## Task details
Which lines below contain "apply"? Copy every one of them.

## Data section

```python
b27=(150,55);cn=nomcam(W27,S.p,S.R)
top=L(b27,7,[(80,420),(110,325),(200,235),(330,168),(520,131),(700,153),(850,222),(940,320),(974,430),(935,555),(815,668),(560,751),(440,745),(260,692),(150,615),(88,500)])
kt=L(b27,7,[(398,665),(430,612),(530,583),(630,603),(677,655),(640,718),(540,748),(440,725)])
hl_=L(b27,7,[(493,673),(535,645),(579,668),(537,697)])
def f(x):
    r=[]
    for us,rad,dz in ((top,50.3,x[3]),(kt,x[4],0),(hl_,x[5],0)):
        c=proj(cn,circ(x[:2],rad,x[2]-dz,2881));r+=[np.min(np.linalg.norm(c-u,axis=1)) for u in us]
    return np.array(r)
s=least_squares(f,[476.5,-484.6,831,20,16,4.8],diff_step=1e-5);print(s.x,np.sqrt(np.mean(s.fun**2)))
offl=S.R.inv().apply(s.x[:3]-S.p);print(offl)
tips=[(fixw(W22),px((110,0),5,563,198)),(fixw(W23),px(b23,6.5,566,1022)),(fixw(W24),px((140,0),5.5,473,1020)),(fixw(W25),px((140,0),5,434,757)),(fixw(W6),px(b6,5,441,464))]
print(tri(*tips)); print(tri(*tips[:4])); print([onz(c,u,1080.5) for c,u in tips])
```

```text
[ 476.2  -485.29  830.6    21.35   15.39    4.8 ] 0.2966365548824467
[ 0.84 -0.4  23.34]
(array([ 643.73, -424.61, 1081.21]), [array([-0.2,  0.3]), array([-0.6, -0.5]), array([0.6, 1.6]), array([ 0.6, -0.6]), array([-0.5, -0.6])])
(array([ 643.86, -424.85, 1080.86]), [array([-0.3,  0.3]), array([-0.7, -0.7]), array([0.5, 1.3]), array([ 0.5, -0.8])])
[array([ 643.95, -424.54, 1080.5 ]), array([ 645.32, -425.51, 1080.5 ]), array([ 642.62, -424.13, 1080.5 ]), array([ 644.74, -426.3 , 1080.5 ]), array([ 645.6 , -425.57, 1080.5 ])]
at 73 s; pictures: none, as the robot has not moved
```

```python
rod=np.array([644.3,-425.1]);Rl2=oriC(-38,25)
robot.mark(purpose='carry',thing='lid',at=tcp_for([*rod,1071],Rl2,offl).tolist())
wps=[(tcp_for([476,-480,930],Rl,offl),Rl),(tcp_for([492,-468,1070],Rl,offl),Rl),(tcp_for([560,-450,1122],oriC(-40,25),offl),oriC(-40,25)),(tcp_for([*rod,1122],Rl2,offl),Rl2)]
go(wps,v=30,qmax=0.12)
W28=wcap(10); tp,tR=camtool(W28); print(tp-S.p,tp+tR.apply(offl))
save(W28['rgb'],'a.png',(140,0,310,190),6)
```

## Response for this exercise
offl=S.R.inv().apply(s.x[:3]-S.p);print(offl)
W28=wcap(10); tp,tR=camtool(W28); print(tp-S.p,tp+tR.apply(offl))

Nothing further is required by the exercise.